Он ошеломленно взглянул на нее и… ушел утром, когда шаги гулко отдаются в пустых еще дворах. Он шел от мамы маленькой феи, которая пила у него чай за день до смерти. Он шел утром. И это – самая горькая правда.
Поза Гудермес
Что Наташа знала о войне? По справедливости сказать – ничего. Ее отец отслужил два года в Монголии, и был он там, кажется, не то связистом, не то радистом… Он научил ее выстукивать на столе сигнал SOS – три точки, три тире, три точки, и еще что-то непонятное, вроде: «Я-на-гооо-рку-шла-я–по-ху-дааа-ла». Дядя ее служил в танковой части, и она даже отправила ему письмо, старательно выводя буквы детской рукой. В письме была загадка про танк: «Ползет черепаха в стальной рубахе. Враг – в овраг, и она – где враг». Дядя загадку не отгадал.
Мальчишки играли в войну во дворе. Зимой в огромных северных сугробах рыли блиндажи, носились по колено в снегу со вспотевшими лбами. А летом под железной горкой устраивали штаб. Пацаны бегали между гаражами, крича: «Та-та-та! Ты убит!», а Наташа была у них санитаркой. Мама, бывало, ругала ее вечерами:
– Наталья, ты опять все бинты из дома перетаскала!

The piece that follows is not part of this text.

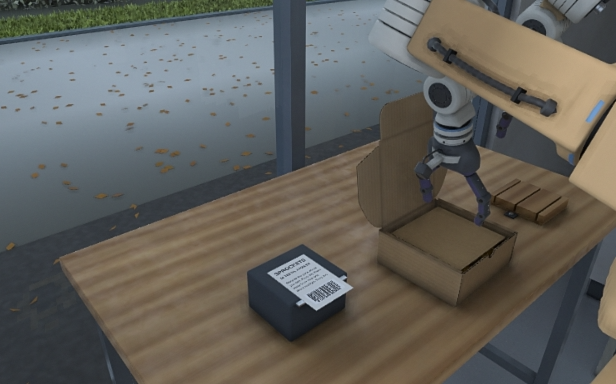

А она кивала, опустив глаза в пол, потому что и правда унесла из картонной коробки с лекарствами все бинты. Десятилетние бойцы бегали по двору с перевязанными головами, коленками и отстреливались от врага одной рукой, потому что вторая висела на перевязи.
Рядом со штабом, в песочнице, девчонки играли в магазин и звали Наташу с собой, но мальчишка из крайнего подъезда, Денис, всегда просил, чтобы Наташа побыла санитаркой. С того дня, как она возилась на крыльце с куклой, а он подошел, зыркнул из-под смоляных бровей и спросил: «Санитаркой будешь?» она исправно помогала раненым бойцам выбираться из ромашковых зарослей или снежных куч. На первый раз кукла осталась в штабе, но после Наташа ее во двор почти не выносила, потому что на войне девчоночьим штучкам не место, так ей сказал Денис. О войне он знал гораздо больше Наташи, потому что его прадед сгорел в танке на Курской дуге, и она жалела Дениса и его незнакомого прадеда, потому что сгореть – это очень страшно, это каждому ясно.

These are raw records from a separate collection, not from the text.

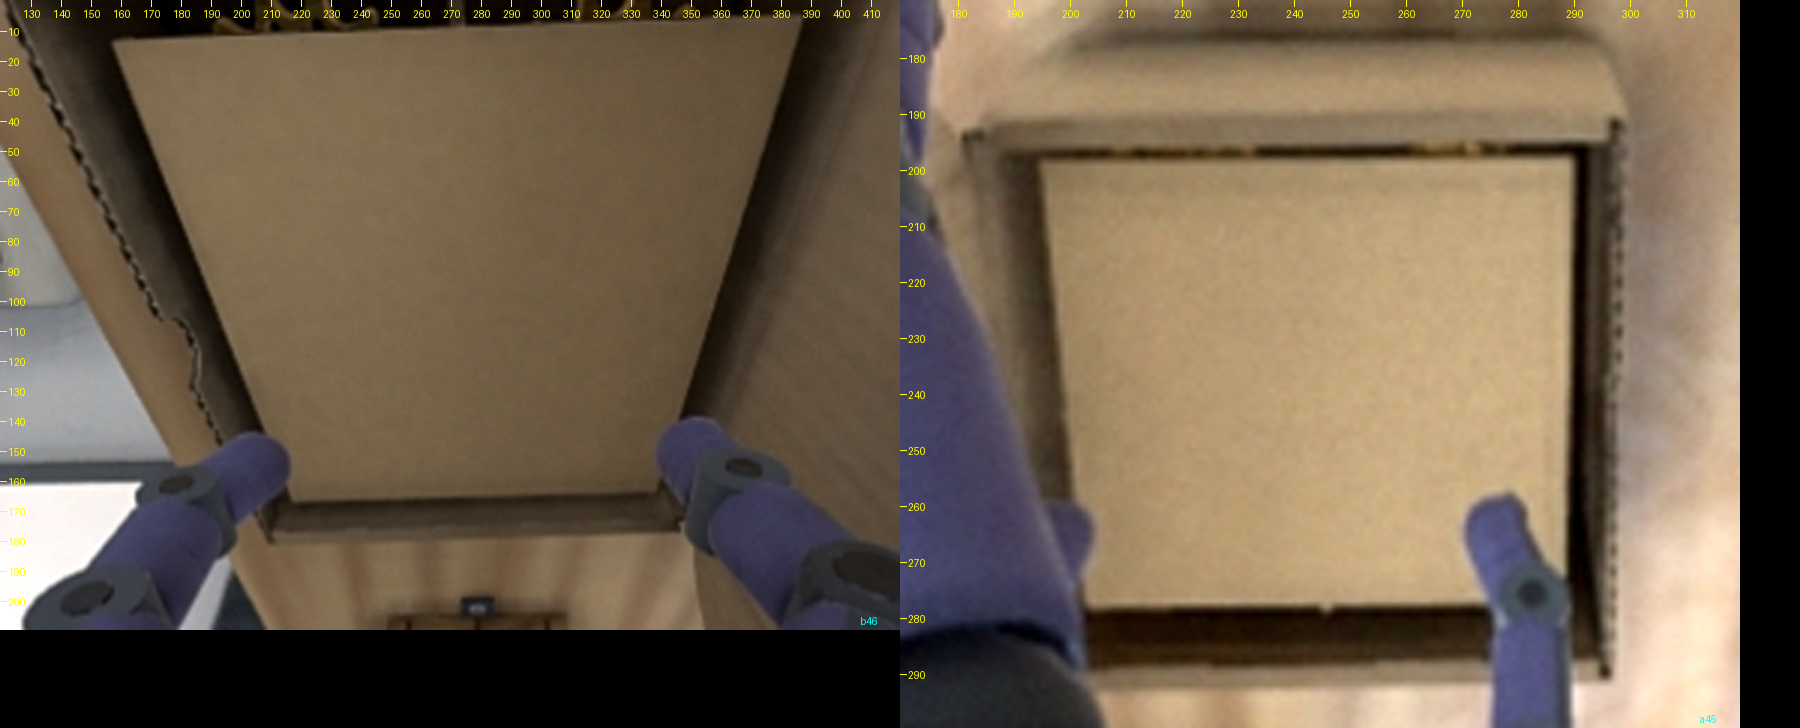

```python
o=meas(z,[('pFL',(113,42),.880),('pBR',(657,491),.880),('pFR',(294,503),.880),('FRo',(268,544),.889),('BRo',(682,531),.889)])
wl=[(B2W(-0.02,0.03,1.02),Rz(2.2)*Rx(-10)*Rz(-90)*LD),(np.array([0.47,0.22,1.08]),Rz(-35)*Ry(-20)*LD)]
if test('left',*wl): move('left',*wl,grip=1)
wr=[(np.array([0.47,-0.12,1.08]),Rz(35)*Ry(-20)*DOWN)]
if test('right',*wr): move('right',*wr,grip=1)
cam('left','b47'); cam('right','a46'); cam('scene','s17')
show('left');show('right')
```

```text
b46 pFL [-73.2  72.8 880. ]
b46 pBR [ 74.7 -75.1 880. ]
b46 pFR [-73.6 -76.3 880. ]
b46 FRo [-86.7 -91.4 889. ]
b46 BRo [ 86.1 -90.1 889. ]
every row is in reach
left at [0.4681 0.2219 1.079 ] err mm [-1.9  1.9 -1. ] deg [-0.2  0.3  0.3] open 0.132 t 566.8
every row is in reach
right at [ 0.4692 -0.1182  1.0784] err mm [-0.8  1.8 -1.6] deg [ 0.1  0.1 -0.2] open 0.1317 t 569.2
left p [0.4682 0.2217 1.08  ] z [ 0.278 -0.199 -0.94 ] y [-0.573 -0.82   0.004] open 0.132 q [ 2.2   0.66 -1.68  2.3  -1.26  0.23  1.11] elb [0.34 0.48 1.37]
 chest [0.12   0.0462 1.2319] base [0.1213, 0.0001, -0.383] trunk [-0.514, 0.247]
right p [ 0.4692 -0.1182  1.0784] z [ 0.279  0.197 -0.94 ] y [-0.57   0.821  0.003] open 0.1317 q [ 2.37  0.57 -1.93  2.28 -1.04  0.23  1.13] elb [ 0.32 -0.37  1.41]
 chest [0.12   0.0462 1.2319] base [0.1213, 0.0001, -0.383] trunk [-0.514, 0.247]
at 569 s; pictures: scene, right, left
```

Однажды во дворе большой и старый дядя Жора рассказал, как на войне офицеры сажали провинившихся солдат на край окопа, спиной к фашистам. А те не стреляли. В то, что наши могут быть плохими, а немцы хорошими, не верилось совсем, но дядя Жора сказал, что это правда. А еще по телевизору перед парадом показывали фильм «А зори здесь тихие», там Лиза Бричкина тонула в болоте, и Наташа плакала.
В конце короткого лета, когда надоедало воевать или катать в коляске кукол, Наташа с Денисом ходили собирать желтую, почти прозрачную морошку, которая светилась изнутри, напитанная влажной тундровой землей. Или матовую голубику на варенье. Наташа брала с собой небольшое ведерко, Денис – термос с чаем и бутерброды.